Deutsches Steuer-Chaos kostet Softwarefirmen Geld

Hersteller von Lohnsoftware haben nur wenig Zeit, ihre Programme anzupassen und zu testen

Nur elf Tage haben die Hersteller von Lohnsoftware Zeit, um ihre Programme für ihre Kunden anzupassen, damit die Lohnabrechnung im Januar 2003 stimmt. Die unklare Steuerpolitik der Bundesregierung kostet die Softwarebranche viel Geld, denn die Entscheidung über Steuererhöhungen soll erst am 20. Dezember fallen.

„Wir rechnen mit zusätzlichen Kosten, Nachtschichten und Arbeit an Weihnachten“, sagte Microsoft (Börse Frankfurt: MSF) Deutschlandchef Business Solutions Jürgen Baier gegenüber der „Financial Times Deutschland“. Wie hoch diese Zusatzausgaben lägen, wollte er jedoch nicht verraten.

Von der raschen Anpassung an neue Steuergesetze sind Softwarehersteller wie Datev, SAP, Sage oder Microsofts Business Solutions-Sparte betroffen. „Für uns, unsere Kunden und unsere Handelspartner bedeutet das einen großen zusätzlichen Aufwand“, gibt sich Peter Dewald, Deutschlandchef des Softwarekonzerns Sage verärgert. Ähnlich lautet die Antwort aus der Datev-Zentrale. Man habe alle möglichen Alternativen schon jetzt fertig programmiert. „Dafür werfen wir nachher einiges weg, was vorher Zeit und Geld gekostet hat“, so Datev.
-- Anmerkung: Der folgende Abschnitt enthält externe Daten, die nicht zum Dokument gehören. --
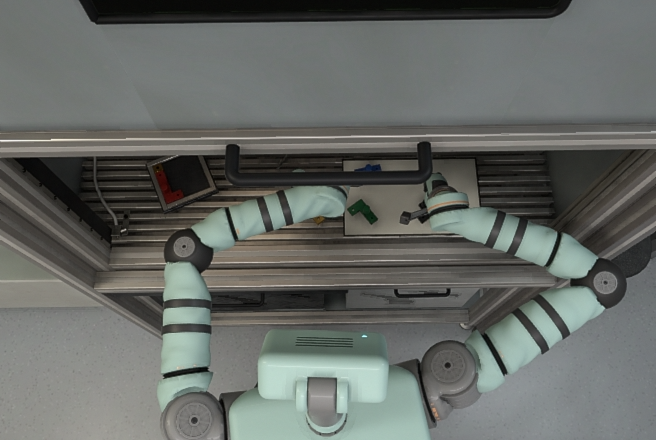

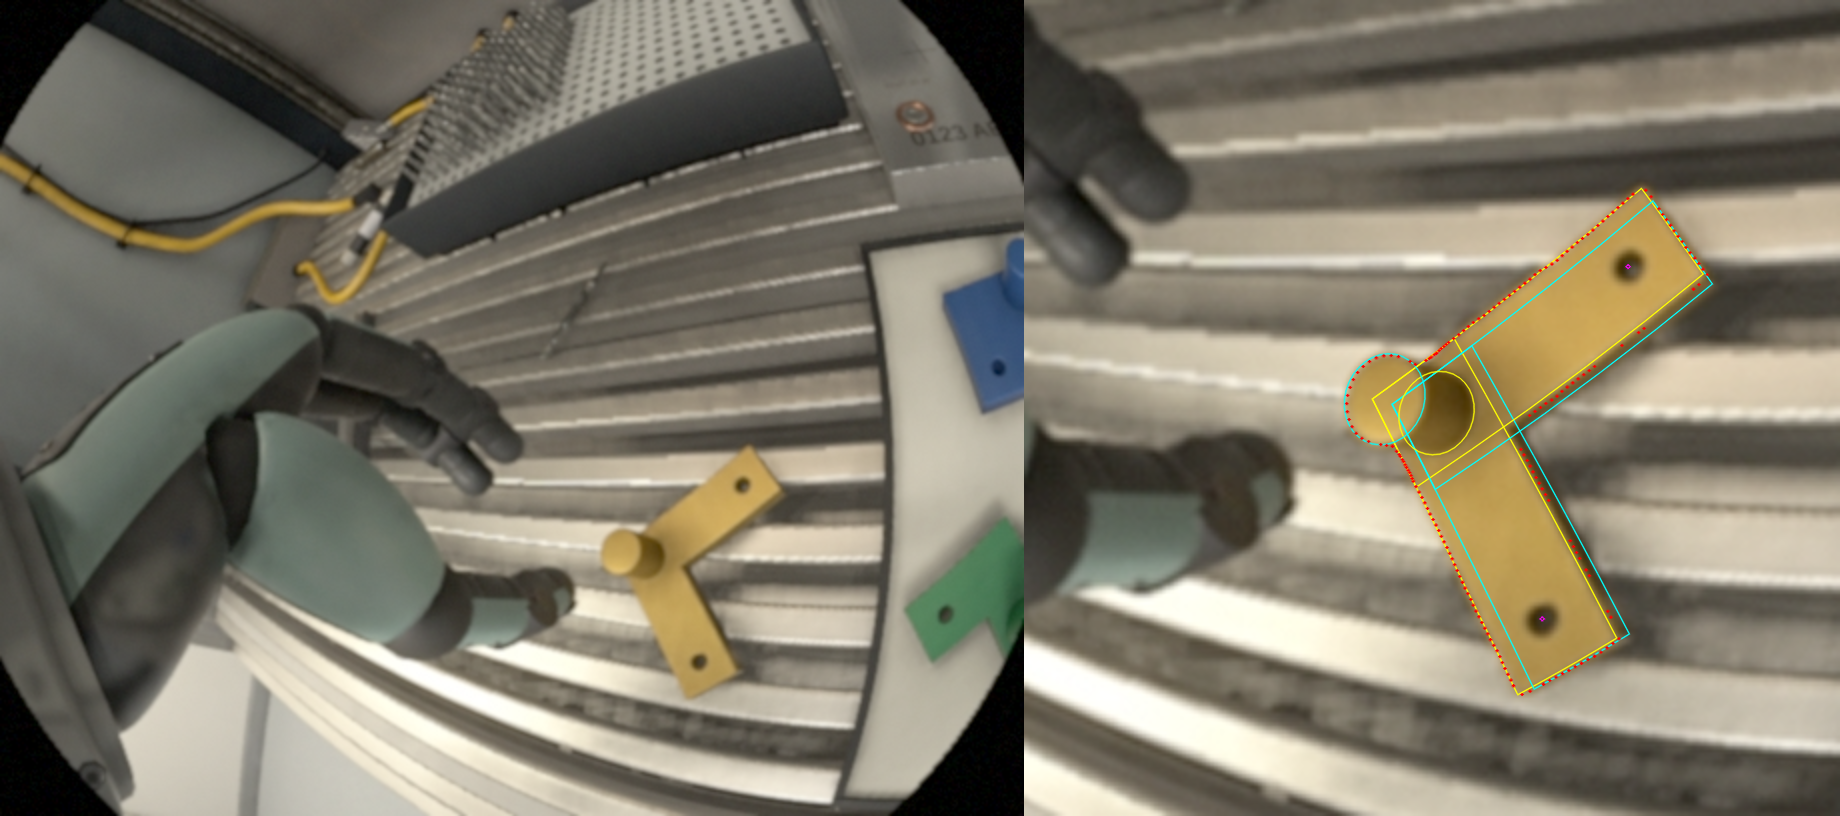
Die neuen Gesetze zur Renten- und Gesundheitspolitik werden am 20. Dezember rechtsgültig. Damit rechnen laut der FTD zumindest die Softwarehersteller. Somit würde der Beitragssatz zur gesetzlichen Rentenversicherung am 1. Januar 2003 von 19,1 auf 19,5 Prozent steigen.

Bis es jedoch nicht sicher ist, können die Firmen ihre Programme nicht updaten. Das Hauptproblem für die Softwarebranche ist die Zeitnot. „Das ist ein Vabanque-Spiel und am Rande dessen, was noch Spaß macht“, so Microsoft-Manager Baier gegenüber FTD. Schließlich sei es mit den Änderungen an der Software nicht getan. Die Programme müssten getestet werden. „Eigentlich planen wir zwei Wochen für Qualitätstests ein. Diesmal müssen wir in einer Woche Tag und Nacht testen“, sagt Baier.